In the same game, Sergio Aguero’s penalty was saved and cleared before being taken again following a VAR decision that left the crowd confused as to what had happened. In the end, it was West Ham midfielder Declan Rice who had both encroached and made the clearance after the kick was taken. Aguero then took the penalty again and scored it, making it 5-0 to City.
Of around 70 incidents checked in the first week of football, only a few were overturned. Leicester played Wolves and held them to a 0-0 draw. Another crucial and game-changing VAR moment occurred when Leander Dendoncker scored a close-range goal that would have put Wolves ahead. The decision was overruled when by VAR on the grounds that the ball had hit Wolves’ teammate Willy Boly’s arm after a corner during the build-up.
With such a tight scoreline, the VAR decision actually directly impacted the outcome of the Leicester vs Wolves game. This was also true of the Manchester City vs Tottenham game the following weekend when City were held to a 2-2 draw.

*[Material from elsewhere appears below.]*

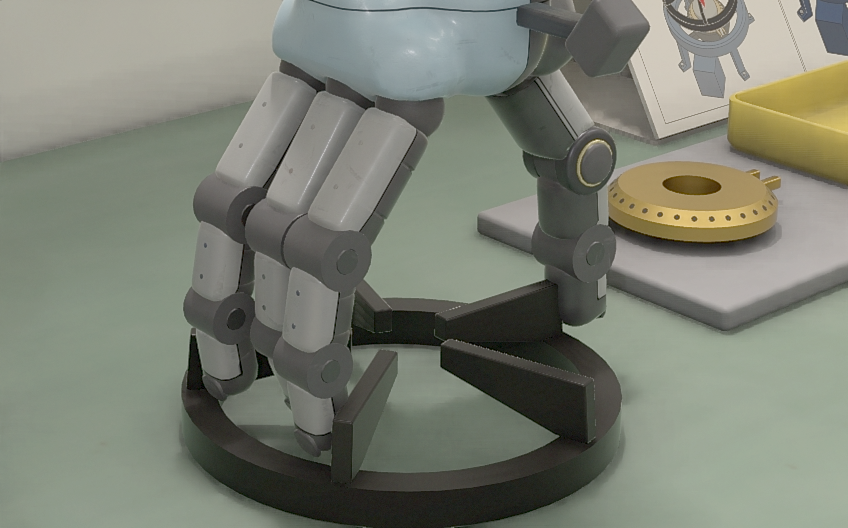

It was Gabriel Jesus who was once again involved in the VAR decision. He thought he had scored the last-minute winner at the Etihad Stadium, but VAR ruled that a handball had taken place in the build-up.
VAR has already made the offside rule much stricter (and more accurate). The rulings for handball are also a result of the recent rule change in the Premier League, which stipulates that a handball is given any time that the ball touches a defending player’s hand or arm, regardless of circumstance.
VAR will make the offside rule more strict
There’s also a hilarious new rule about players not being allowed to enter the VAR Room, which is located in Stockley Park—13 miles from the nearest Premier League stadium—but we won’t go into that too much again.
The impact of VAR in terms of game-changing decisions has already become clear, but what about the emotional impact that the technology could have on the game?
The International Football Association Board (IFAB) have already stated that VAR is a “10-year project” that is expected to be reviewed and evolve over time, with the first changes coming in March. It will take a while for fans to settle into the use and impact of the technology.
The IFAA have also pointed out that the VAR system is proving popular with referees. In the real world of football, referees are not perfect. They are prone to human error and have to deal with immense pressure when it comes to making game-changing decisions and potentially career-threatening calls. VAR takes some of that pressure away and gives them something to fall back on.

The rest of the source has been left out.